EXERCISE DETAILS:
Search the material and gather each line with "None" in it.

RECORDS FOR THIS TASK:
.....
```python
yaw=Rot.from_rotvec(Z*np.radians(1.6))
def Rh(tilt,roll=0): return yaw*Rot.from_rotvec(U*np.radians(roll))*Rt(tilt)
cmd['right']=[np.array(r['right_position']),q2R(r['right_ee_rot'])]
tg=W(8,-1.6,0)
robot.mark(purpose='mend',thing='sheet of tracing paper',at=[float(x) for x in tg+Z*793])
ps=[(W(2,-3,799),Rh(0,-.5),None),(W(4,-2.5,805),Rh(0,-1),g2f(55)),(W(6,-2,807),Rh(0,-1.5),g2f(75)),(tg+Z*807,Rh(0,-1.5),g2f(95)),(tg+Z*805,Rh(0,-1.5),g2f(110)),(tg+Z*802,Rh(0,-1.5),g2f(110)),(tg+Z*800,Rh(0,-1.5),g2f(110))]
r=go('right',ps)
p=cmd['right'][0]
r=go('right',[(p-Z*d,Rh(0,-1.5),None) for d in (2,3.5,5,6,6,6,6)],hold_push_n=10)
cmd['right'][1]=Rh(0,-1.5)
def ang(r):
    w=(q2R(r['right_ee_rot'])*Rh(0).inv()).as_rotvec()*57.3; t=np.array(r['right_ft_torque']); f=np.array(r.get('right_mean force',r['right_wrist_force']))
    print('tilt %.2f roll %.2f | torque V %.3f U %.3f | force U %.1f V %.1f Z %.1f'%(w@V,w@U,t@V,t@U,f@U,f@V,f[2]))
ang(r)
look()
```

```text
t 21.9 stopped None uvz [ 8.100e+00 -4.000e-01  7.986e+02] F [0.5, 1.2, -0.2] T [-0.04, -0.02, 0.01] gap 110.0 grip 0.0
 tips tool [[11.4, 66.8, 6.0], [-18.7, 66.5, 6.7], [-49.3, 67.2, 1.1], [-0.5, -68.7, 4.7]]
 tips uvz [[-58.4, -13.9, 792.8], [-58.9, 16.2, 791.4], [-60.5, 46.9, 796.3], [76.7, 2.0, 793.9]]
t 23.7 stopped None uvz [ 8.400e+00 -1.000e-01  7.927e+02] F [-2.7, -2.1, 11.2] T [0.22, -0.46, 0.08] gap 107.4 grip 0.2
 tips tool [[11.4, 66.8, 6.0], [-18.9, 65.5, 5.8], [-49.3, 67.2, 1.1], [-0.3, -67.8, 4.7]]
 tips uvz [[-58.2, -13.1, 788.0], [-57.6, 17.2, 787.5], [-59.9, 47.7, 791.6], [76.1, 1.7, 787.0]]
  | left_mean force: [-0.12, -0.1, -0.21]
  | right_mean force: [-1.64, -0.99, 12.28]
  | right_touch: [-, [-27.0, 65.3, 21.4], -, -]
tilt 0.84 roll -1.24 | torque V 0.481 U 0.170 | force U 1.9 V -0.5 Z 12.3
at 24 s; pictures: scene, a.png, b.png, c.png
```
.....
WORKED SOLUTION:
ps=[(W(2,-3,799),Rh(0,-.5),None),(W(4,-2.5,805),Rh(0,-1),g2f(55)),(W(6,-2,807),Rh(0,-1.5),g2f(75)),(tg+Z*807,Rh(0,-1.5),g2f(95)),(tg+Z*805,Rh(0,-1.5),g2f(110)),(tg+Z*802,Rh(0,-1.5),g2f(110)),(tg+Z*800,Rh(0,-1.5),g2f(110))]
r=go('right',[(p-Z*d,Rh(0,-1.5),None) for d in (2,3.5,5,6,6,6,6)],hold_push_n=10)
t 21.9 stopped None uvz [ 8.100e+00 -4.000e-01  7.986e+02] F [0.5, 1.2, -0.2] T [-0.04, -0.02, 0.01] gap 110.0 grip 0.0
t 23.7 stopped None uvz [ 8.400e+00 -1.000e-01  7.927e+02] F [-2.7, -2.1, 11.2] T [0.22, -0.46, 0.08] gap 107.4 grip 0.2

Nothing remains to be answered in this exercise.